Methanogenesis pathway framework. (a) The basic structure of methanogenesis showing where the major growth substrates across all methanogens enter the pathway. The simplest methanogens are only capable of growing on CO₂/H₂ and/or formate while the most complex methanogens are also capable of methylotrophic and acetotrophic growth. H₄S/MPT stands for tetrahydrosarcinapterin (H₄SPT) and tetrahydromethanopterin (H₄MPT). The former is found exclusively in Methanosarcinales whereas the latter is found in all other methanogens. (b) The hypothesized methanogenesis pathways for M. hungatei (iMhu428) [21]. Although it cannot use acetate as an energy source, the pathway to take up acetate is still present to shuttle it into gluconeogenesis. (c) The hypothesized methanogenesis pathway for M. acetivorans (iST807) [29]. The conventional CO₂ reduction pathway is only run in reverse as this methanogen cannot metabolize CO₂. (d) The hypothesized methanogenesis pathway for M. barkeri (iAF692) [19] which bears great resemblance to that of M. acetivorans. The major differences between the two organisms' methanogenesis pathways lie in the electron transport chain (ETC). The specific pathways for each methanogen follow the same topological structure as the general methanogenesis illustration. Red circles are metabolites while green diamonds signify enzymatic reactions of the pathway.

Figure 4

Growth characteristics of M. acetivorans models.

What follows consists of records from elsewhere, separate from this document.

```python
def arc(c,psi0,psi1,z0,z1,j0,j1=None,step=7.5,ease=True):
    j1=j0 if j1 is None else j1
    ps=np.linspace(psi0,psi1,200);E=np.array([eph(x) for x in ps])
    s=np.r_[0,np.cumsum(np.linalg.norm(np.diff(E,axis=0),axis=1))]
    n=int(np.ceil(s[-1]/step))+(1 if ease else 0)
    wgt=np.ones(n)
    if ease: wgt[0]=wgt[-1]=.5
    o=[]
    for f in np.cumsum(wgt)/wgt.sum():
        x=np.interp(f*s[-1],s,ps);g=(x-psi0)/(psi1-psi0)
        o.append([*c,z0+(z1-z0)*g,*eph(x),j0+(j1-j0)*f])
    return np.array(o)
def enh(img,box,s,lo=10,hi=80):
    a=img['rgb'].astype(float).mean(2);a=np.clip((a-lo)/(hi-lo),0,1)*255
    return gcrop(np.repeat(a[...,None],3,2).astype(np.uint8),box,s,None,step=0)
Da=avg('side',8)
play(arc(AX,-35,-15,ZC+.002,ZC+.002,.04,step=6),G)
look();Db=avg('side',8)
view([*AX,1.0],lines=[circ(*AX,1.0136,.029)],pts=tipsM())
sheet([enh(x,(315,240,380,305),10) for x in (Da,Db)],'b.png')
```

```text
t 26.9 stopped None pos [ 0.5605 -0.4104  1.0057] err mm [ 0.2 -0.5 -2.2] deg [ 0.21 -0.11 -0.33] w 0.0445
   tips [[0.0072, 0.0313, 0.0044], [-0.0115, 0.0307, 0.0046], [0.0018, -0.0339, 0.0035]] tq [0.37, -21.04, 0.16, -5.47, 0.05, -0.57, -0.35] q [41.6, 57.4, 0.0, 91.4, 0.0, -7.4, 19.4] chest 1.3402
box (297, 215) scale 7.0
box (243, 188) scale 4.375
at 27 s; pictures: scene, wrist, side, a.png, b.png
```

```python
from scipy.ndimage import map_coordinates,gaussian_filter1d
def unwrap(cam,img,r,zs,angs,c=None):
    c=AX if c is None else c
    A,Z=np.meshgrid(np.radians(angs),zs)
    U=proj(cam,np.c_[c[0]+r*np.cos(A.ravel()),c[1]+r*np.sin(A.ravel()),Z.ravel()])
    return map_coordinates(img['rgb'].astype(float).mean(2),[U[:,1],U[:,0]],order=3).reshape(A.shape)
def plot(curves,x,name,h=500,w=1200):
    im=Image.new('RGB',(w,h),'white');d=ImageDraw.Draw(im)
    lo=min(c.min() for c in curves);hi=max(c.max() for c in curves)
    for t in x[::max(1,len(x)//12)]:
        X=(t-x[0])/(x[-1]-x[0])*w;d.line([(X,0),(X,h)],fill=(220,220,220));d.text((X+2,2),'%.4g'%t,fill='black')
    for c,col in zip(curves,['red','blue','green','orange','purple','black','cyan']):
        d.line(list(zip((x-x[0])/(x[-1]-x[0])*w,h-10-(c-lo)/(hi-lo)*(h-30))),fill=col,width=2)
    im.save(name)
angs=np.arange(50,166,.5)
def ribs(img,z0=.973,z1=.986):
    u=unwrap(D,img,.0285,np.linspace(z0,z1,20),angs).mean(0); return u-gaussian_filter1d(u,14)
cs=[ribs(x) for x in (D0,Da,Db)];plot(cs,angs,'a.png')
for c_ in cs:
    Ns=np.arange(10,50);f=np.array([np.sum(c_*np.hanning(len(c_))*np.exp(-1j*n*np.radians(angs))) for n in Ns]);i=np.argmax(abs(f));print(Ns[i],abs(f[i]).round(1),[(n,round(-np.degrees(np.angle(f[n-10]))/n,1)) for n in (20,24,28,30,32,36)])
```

The models were simulated using experimental growth substrate uptakes of MeOH:20, Acetate:7, and CO:11.6 mmol/gDCW/hr. Since experimental TMA uptake rates were not available, it was set to 6.77 mmol/gDCW/hr across all the models. This value was determined by fitting iST807 to experimental growth rates on TMA. iVS941 gave unrealistically large growth yields and therefore the values were omitted from the growth yield plot for a clearer display of the other models' performances. iVS941 also did not predict any methane production under the given growth conditions. Experimental growth rates are from [–40]. Experimental growth yields are from [–42]. Experimental CH₄ production rates are from [, –44].

Figure 5

Conservation of metabolic reactions. A map showing the extent of conservation for the reactions of the M. acetivorans model iST807 (as encoded in the gene-protein-reaction associations (GPRs) of the model). Nodes represent either a metabolite or reaction and edges indicate the dependencies between reactions and metabolites. Reactions on the blue end of the spectrum are facilitated by enzymes that are conserved in relatively few of the 221 archaea in the database while reactions in red are facilitated by highly conserved enzymes. Reactions with thin grey lines are not associated with genes. To assess conservation, the db_evaluateReactionsFromGpr.py functionality of the ITEP software [45] was used. It computes homologous genes to those in the GPRs of each reaction in iST807. The ITEP function was executed with the “or” option enabled to identify whether any of the enzymes (or enzymatic subunits) annotated as facilitating the reactions were encoded in the organism.

Figure 6

Fraction of conserved reactions. Grouping of the information shown in Figure 5 by metabolic subsystem (as annotated in iST807). The overall height of each bar indicates the total fraction of reactions in the metabolic subsystem that are conserved, while the height of individual portions of each bar indicates the relative conservation of reaction in the subsystem from that organism. The 221 archaea were grouped by taxonomic order, yielding 12 distinct groups as seen in the legend. Metabolic subsystems labels are color coded: amino acid metabolism subsystems in blue, vitamin and cofactor metabolism subsystems in green, central metabolism subsystems in red, and other categories in black.

Figure 7

Diversity and phylogeny of metabolic models. (a) The uniqueness of the reactions in each of the metabolic models. Here, we define uniqueness to be the fraction of 221 archaea that do not have the reaction currently present in the respective model; higher uniqueness means fewer of the organisms contain the genes coding enzymes that are annotated by the GPRs of the specified models. The presence of the genes is computed using ITEP as discussed in Figure 5. (b) A phylogenetic tree computed based on similarity to the M. acetivorans model iST807. This tree is based on the ITEP results discussed in Figure 5.